A father of six, a stepfather of three, and grandfather of two, Pedro is originally from Nuevo Laredo, Mexico, a city bordering Texas. He lives in Clarkton, Missouri, a rural town of around 1,000.

Through his job at a local cotton gin, he supports his wife — who has high blood pressure and can't work — as well as his two youngest children and his two grandchildren, of whom he has custody. Pedro has lived in the U.S. for nearly two decades, and has built a reputation in his community as a hard worker and a family man.

The photo of Pedro featured on the petition to stop his deportation.

But last May, ICE came to his home to detain and deport him. They came based on a deportation order from the 1980s, as well as a decades-old misdemeanor charge for crossing the U.S.-Mexico border in a vehicle with other undocumented immigrants. Pedro spent a night in jail, and managed to get released after his family made some phone calls, even though ICE wanted to deport him that same week.

"What's going to happen to you?" Pedro said his grandchildren asked when they found out what happened.

Pedro's lawyer, Wesley Schooler, submitted several stays to prevent Pedro's deportation.
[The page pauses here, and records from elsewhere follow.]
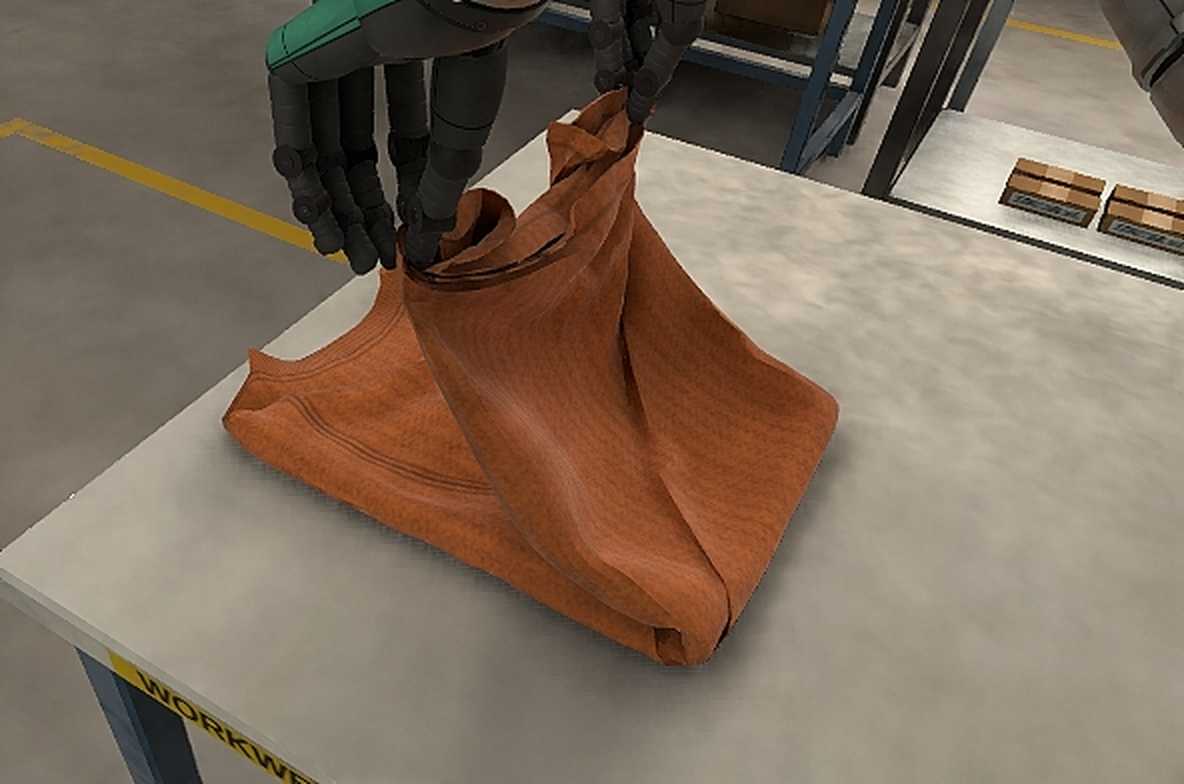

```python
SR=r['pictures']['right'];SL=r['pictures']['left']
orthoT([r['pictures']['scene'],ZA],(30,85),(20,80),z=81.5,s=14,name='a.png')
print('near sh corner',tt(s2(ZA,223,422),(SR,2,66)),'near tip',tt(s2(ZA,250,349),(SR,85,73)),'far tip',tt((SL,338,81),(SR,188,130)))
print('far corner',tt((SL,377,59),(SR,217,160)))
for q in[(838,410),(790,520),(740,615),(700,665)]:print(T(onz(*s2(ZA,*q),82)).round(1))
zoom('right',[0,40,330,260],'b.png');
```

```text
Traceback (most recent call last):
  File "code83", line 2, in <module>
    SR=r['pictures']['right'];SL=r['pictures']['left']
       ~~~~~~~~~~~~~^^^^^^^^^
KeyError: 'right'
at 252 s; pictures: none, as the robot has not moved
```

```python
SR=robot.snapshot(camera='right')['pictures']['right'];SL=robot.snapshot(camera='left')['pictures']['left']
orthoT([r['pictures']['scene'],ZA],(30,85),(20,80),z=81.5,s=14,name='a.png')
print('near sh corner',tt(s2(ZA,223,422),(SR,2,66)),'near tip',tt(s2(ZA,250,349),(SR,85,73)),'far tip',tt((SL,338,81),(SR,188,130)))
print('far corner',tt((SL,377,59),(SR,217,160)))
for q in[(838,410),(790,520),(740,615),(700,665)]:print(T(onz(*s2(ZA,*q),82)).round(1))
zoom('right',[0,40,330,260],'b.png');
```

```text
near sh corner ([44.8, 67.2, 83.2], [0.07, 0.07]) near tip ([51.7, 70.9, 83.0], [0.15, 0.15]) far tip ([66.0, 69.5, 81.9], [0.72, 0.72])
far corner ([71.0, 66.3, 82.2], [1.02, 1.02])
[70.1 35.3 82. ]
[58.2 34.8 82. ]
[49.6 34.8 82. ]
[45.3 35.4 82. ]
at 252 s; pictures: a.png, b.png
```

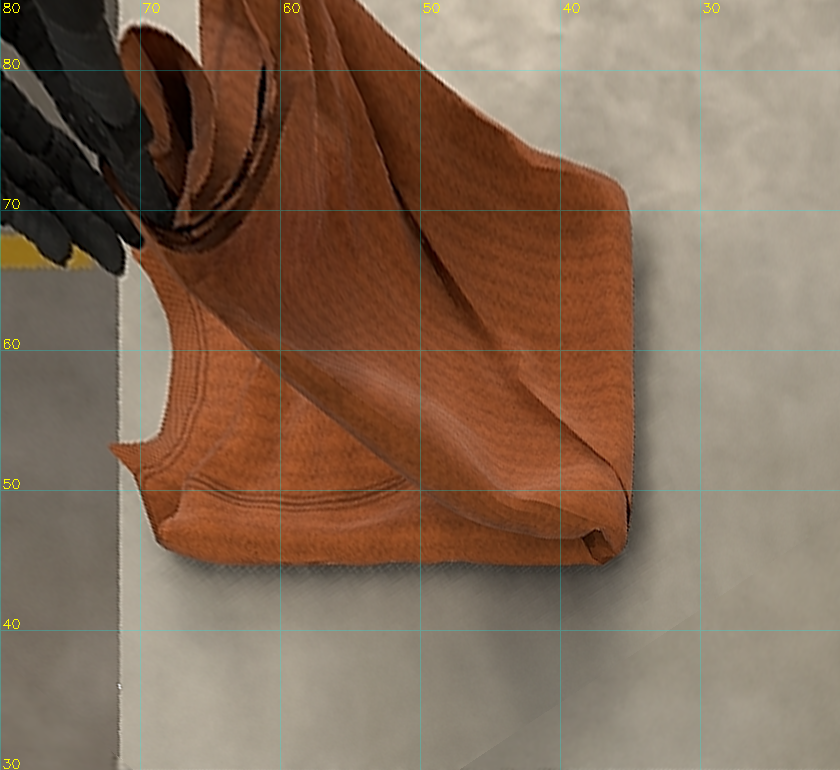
The most recent one, filed in January, is based on the president's new executive action protecting parents of U.S. citizens, since Pedro should qualify. But an answer has yet to come.

In the meantime, his family, friends, and community are petitioning to stop his deportation. Numerous people wrote letters on his behalf, including the Clarkton mayor and the town's former police chief; a police officer in the neighboring town of Malden; the owner of the cotton company where Pedro works; teachers and board members of the Clarkton school district, and the mayor of neighboring Tallapoosa.

I also spoke to Pedro's stepson, Francisco Cortez, 31, who has faced challenges of his own with the immigration system. He used to be undocumented, and now has residency. He was even featured in a PBS documentary several years ago.

"They’re trying to split our family apart," Francisco told me. "He's the only father figure I've ever had."

I asked Pedro about how he'd feel if he wins his fight against his deportation. "It'd be really beautiful for all of us," he said. "We'd be free."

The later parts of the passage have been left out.